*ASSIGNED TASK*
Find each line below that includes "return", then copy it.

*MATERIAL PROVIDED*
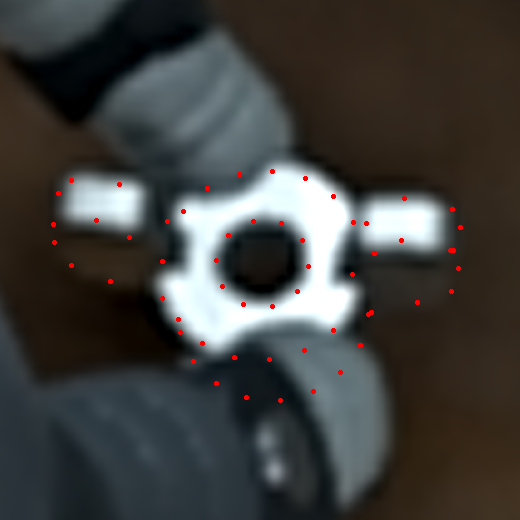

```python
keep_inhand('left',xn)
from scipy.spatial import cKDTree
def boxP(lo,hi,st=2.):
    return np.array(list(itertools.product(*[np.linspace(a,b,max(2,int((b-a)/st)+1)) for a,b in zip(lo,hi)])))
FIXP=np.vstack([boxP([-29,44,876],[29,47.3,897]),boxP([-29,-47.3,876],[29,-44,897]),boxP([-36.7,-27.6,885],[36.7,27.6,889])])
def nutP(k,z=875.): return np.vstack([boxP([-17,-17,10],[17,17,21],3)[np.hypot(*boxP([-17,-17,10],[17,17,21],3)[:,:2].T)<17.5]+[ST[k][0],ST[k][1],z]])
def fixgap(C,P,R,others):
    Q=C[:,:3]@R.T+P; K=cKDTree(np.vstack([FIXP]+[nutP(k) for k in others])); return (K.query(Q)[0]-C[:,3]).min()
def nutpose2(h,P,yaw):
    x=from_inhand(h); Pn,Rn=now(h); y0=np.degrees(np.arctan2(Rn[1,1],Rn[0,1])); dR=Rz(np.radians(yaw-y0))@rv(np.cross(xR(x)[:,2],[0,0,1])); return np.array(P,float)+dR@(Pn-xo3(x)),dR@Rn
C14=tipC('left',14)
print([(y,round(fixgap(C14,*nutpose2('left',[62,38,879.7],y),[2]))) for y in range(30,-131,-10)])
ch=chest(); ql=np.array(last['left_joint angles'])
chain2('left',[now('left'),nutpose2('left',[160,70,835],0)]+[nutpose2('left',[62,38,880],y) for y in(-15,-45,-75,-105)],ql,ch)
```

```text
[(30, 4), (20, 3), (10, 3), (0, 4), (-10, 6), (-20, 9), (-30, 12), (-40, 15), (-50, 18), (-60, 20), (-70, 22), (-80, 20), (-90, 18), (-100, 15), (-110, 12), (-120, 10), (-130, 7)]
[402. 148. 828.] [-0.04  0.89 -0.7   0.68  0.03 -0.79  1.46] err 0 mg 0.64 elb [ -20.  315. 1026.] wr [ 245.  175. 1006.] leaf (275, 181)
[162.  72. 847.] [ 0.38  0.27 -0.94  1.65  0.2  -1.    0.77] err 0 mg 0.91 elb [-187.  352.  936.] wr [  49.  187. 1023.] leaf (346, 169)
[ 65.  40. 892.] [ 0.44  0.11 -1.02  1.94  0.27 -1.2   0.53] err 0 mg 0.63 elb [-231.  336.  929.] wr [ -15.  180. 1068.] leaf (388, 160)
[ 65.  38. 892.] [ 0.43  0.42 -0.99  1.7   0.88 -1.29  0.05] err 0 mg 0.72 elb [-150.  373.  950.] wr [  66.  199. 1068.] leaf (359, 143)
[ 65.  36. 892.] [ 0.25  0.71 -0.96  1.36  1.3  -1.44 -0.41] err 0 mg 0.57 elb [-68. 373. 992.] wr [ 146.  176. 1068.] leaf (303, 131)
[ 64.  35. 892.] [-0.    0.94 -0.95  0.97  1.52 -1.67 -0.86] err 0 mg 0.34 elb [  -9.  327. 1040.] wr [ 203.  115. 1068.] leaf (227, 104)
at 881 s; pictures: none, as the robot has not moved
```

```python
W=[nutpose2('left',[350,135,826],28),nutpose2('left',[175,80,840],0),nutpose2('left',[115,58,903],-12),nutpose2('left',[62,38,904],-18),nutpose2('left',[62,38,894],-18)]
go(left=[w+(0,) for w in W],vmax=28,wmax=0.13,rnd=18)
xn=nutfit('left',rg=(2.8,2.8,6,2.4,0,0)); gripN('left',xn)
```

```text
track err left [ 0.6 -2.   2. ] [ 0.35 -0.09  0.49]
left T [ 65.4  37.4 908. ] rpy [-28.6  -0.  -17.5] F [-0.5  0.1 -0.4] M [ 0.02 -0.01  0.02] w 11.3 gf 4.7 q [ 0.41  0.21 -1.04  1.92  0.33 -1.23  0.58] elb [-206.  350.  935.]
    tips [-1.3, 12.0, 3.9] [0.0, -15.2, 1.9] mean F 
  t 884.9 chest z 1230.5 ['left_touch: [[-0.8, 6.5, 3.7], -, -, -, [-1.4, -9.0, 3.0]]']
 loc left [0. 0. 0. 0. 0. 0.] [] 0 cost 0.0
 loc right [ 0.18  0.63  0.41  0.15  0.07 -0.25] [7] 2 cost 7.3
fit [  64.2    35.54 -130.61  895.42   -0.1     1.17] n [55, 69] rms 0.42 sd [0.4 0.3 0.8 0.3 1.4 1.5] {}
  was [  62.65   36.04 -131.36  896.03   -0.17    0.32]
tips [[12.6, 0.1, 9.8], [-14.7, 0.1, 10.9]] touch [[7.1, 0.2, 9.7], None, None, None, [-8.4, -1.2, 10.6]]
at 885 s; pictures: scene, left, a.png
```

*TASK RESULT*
    return np.array(list(itertools.product(*[np.linspace(a,b,max(2,int((b-a)/st)+1)) for a,b in zip(lo,hi)])))
def nutP(k,z=875.): return np.vstack([boxP([-17,-17,10],[17,17,21],3)[np.hypot(*boxP([-17,-17,10],[17,17,21],3)[:,:2].T)<17.5]+[ST[k][0],ST[k][1],z]])
    Q=C[:,:3]@R.T+P; K=cKDTree(np.vstack([FIXP]+[nutP(k) for k in others])); return (K.query(Q)[0]-C[:,3]).min()
    x=from_inhand(h); Pn,Rn=now(h); y0=np.degrees(np.arctan2(Rn[1,1],Rn[0,1])); dR=Rz(np.radians(yaw-y0))@rv(np.cross(xR(x)[:,2],[0,0,1])); return np.array(P,float)+dR@(Pn-xo3(x)),dR@Rn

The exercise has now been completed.